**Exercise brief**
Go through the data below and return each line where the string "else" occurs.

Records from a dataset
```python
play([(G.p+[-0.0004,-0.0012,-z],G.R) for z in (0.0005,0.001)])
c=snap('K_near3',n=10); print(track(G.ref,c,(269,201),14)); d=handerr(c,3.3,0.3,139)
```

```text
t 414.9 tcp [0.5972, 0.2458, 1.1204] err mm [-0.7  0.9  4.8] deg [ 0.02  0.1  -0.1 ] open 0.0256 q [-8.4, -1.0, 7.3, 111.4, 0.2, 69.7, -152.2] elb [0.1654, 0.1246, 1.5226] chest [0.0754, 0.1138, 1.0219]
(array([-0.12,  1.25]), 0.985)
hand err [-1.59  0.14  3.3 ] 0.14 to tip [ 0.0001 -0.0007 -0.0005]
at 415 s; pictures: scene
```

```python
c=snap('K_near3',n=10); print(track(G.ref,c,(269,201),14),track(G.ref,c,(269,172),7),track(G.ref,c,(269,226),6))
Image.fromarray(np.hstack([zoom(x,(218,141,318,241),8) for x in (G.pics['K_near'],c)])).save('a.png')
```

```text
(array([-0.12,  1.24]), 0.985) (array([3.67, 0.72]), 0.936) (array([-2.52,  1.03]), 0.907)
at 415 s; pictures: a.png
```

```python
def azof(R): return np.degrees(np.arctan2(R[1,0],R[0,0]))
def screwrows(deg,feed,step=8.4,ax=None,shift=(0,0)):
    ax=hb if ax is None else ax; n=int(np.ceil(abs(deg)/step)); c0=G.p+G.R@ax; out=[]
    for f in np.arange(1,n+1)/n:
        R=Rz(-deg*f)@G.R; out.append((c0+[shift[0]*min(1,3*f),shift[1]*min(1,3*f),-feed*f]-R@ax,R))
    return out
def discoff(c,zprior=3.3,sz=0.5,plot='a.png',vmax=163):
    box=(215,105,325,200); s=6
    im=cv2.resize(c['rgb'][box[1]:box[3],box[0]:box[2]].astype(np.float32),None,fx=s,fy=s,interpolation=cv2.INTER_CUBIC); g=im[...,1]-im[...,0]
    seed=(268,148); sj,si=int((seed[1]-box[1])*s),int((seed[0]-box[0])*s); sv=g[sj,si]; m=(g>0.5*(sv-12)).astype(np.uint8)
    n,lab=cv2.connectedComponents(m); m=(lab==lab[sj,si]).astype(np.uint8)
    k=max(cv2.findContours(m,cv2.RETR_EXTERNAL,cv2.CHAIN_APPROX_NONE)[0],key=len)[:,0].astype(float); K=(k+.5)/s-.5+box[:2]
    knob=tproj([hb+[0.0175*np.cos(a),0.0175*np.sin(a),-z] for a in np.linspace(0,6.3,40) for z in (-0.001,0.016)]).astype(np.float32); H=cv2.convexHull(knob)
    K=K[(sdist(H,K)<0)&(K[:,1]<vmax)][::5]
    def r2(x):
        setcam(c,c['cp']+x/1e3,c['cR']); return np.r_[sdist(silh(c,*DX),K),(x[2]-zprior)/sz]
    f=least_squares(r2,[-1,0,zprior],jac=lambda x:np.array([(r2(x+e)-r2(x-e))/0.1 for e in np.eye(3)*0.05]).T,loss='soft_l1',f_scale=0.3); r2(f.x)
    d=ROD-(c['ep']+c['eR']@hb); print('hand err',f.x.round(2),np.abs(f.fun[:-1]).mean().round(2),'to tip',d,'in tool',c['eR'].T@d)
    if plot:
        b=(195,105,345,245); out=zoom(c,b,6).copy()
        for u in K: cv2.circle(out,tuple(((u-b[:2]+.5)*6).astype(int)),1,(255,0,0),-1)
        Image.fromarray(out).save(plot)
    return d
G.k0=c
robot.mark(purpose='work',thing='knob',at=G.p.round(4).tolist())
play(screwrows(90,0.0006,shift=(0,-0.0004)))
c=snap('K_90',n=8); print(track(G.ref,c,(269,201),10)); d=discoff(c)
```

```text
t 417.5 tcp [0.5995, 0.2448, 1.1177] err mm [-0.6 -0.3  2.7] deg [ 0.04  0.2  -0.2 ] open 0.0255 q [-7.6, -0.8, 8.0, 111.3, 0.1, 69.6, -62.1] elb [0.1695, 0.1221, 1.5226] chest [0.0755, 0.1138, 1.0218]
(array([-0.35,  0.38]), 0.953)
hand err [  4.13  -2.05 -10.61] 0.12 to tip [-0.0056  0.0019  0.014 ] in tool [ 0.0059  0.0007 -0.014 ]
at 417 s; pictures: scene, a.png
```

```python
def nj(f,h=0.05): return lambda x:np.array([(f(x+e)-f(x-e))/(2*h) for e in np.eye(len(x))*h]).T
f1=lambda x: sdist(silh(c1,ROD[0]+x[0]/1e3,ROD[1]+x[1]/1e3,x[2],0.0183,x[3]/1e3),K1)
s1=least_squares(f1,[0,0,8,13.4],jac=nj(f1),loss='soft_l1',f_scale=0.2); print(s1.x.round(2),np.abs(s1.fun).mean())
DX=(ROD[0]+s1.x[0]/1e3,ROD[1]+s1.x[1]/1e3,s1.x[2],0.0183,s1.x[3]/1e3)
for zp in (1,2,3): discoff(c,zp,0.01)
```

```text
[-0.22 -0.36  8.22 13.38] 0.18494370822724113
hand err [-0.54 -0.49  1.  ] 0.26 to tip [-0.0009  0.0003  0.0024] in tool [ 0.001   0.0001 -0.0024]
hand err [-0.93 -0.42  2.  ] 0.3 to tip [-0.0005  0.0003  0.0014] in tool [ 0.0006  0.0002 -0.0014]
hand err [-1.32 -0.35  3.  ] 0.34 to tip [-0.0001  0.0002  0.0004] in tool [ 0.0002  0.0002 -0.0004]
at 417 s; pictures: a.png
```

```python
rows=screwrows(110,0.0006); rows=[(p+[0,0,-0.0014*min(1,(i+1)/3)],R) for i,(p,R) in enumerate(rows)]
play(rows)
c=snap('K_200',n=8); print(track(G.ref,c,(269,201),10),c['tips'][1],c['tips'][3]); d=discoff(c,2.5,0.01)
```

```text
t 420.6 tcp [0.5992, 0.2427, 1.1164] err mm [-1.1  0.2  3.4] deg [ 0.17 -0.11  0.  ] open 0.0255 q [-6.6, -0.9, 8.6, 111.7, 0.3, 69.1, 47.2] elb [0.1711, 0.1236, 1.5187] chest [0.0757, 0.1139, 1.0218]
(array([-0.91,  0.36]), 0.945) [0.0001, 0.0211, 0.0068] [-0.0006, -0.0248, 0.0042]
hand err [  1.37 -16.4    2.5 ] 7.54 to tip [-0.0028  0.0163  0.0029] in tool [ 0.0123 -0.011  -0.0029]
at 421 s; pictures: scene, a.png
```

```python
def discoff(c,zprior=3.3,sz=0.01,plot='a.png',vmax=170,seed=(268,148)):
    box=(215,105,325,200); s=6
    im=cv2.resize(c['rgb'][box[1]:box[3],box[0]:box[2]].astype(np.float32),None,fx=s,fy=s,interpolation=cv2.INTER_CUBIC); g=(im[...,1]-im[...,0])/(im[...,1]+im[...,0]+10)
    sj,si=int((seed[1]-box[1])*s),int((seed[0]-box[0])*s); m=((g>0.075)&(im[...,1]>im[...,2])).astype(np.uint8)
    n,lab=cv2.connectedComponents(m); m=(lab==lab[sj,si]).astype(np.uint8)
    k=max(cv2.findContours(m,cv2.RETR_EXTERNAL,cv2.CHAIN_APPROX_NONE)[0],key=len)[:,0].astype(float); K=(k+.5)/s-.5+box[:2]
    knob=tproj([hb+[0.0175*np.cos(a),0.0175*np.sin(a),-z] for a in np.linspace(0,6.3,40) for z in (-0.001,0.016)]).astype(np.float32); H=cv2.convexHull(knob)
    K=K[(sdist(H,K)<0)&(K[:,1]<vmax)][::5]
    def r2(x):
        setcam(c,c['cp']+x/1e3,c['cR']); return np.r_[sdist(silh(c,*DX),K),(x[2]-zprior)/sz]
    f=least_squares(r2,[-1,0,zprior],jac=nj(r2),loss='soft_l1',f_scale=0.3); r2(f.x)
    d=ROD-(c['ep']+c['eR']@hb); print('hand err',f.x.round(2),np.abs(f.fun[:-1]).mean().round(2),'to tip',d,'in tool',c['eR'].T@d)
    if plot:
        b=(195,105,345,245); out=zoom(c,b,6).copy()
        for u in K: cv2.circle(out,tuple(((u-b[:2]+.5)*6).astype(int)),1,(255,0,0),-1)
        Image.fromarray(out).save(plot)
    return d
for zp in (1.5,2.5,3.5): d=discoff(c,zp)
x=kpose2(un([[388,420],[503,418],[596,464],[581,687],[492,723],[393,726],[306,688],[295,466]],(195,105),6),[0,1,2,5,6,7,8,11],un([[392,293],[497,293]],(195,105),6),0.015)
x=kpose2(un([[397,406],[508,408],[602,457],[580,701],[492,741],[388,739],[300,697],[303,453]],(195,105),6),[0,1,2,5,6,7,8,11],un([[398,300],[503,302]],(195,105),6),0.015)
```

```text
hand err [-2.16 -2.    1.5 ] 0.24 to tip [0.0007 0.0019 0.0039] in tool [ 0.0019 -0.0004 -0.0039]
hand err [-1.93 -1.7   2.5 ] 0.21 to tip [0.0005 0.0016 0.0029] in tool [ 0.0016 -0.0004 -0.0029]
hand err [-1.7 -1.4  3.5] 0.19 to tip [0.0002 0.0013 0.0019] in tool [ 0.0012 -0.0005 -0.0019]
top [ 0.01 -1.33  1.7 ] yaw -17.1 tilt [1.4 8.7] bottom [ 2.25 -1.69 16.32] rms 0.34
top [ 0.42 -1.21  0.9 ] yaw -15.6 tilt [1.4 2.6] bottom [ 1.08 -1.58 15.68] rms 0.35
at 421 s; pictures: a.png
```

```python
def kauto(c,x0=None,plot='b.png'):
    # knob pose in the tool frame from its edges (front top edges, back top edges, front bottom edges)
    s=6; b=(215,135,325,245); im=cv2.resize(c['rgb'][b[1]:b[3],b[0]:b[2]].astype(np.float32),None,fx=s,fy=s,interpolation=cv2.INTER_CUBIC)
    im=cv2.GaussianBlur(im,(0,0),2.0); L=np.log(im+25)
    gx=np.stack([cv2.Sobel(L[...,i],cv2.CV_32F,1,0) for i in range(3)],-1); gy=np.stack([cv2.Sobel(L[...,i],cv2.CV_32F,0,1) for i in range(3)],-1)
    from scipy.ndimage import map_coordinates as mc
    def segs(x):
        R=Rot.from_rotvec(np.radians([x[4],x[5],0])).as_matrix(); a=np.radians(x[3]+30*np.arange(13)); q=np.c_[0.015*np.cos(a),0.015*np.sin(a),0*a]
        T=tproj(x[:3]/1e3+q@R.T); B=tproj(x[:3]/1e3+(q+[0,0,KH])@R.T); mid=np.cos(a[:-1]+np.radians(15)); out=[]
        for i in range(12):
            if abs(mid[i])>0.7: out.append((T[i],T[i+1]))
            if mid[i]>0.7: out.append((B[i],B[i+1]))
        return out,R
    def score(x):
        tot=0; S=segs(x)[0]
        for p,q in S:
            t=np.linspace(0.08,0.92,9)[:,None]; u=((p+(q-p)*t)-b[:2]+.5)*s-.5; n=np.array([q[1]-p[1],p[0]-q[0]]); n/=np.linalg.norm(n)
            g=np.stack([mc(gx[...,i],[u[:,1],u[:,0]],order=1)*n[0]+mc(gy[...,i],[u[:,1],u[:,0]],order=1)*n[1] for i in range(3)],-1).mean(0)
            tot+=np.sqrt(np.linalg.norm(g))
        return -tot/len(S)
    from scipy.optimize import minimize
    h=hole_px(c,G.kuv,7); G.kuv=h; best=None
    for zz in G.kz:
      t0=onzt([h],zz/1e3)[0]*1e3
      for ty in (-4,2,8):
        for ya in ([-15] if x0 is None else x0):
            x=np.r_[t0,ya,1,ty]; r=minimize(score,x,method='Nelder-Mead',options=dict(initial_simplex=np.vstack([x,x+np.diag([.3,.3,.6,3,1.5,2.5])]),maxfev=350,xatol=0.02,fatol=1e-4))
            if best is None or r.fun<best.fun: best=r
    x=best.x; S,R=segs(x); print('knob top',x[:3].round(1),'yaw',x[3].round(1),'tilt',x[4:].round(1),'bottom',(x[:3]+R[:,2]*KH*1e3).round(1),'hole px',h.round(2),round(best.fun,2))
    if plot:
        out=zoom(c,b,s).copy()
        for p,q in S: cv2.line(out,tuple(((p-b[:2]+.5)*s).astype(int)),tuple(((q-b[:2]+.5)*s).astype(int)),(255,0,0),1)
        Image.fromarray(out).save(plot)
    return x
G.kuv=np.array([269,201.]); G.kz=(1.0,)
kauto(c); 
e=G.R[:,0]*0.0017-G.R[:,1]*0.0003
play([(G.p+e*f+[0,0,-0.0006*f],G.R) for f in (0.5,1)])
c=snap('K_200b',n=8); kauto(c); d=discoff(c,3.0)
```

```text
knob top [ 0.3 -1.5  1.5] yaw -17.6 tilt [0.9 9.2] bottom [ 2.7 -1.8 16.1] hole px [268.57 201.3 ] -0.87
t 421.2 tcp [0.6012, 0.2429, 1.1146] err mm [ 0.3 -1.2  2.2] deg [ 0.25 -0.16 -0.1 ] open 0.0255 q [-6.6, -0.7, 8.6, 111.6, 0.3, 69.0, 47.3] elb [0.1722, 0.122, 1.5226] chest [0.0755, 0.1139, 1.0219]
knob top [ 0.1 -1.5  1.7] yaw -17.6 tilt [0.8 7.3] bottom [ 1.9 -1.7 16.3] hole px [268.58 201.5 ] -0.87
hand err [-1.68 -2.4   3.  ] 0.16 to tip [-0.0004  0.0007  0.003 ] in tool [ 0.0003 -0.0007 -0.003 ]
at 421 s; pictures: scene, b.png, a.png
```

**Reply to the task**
    ax=hb if ax is None else ax; n=int(np.ceil(abs(deg)/step)); c0=G.p+G.R@ax; out=[]
        for ya in ([-15] if x0 is None else x0):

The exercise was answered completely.